Judge of the Tennessee Circuit Court
- In office 1984 – June 30, 2017

Personal details
- Born: March 12, 1948 (age 78) Tennessee, U.S.
- Party: Independent
- Spouse: Amy Amundsen
- Education: University of Memphis (BBA, JD)

= Robert L. Childers =

American judge

Robert L. Childers (born March 12, 1948) is an American lawyer and retired jurist who served as a judge of the Tennessee Circuit Court for the 30th Judicial District in Memphis from 1984 to 2017.

==Early life and education==
Childers was born on March 12, 1948, in Tennessee. He graduated from the University of Memphis with a bachelor of Business Administration in 1971. Childers earned his Juris Doctor from the Cecil C. Humphreys School of Law in 1974.

== Career ==
Prior to his election to the state bench, Childers worked as an attorney in private practice from 1975 to 1984.

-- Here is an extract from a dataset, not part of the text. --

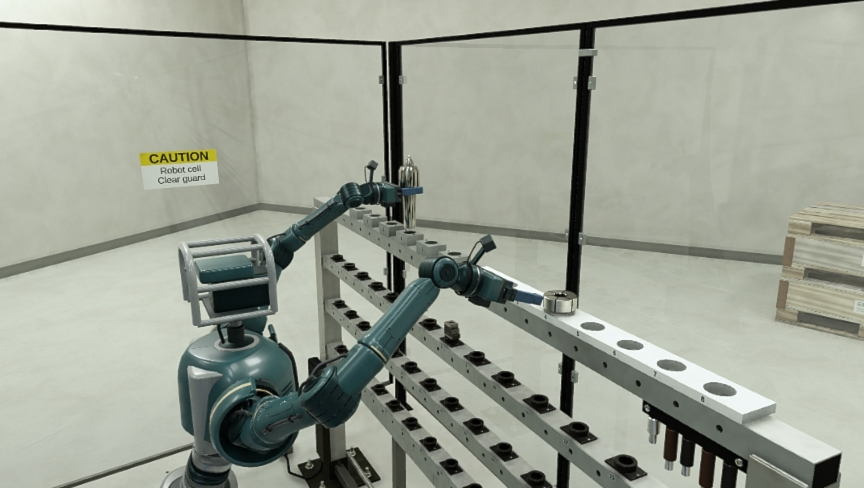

In 1984, Childers was elected to the 30th Judicial District of the Tennessee Circuit Court as an Independent, representing Shelby County, Tennessee. He was re-elected in 1990, 1998, 2006, and 2014.

From 1989 to 1990, and again from 1997 to 1998, Childers served as the Presiding Judge of the 30th Judicial District, elected by his fellow judges.

In 2003, Judge Childers was designated by the Tennessee Supreme Court to preside over the widely publicized Anna Mae He case. In a controversial ruling, Childers terminated the birth parents' parental rights. The ruling was subsequently affirmed by a majority in the Tennessee Court of Appeals, but was reversed by the Tennessee Supreme Court in 2007.

Childers retired from the bench on June 30, 2017.

==Personal life==
Childers is married to his wife, Amy J. Amundsen. He is a patrilineal descendant of Abraham Childers and grandson of Francis Gracey Childers.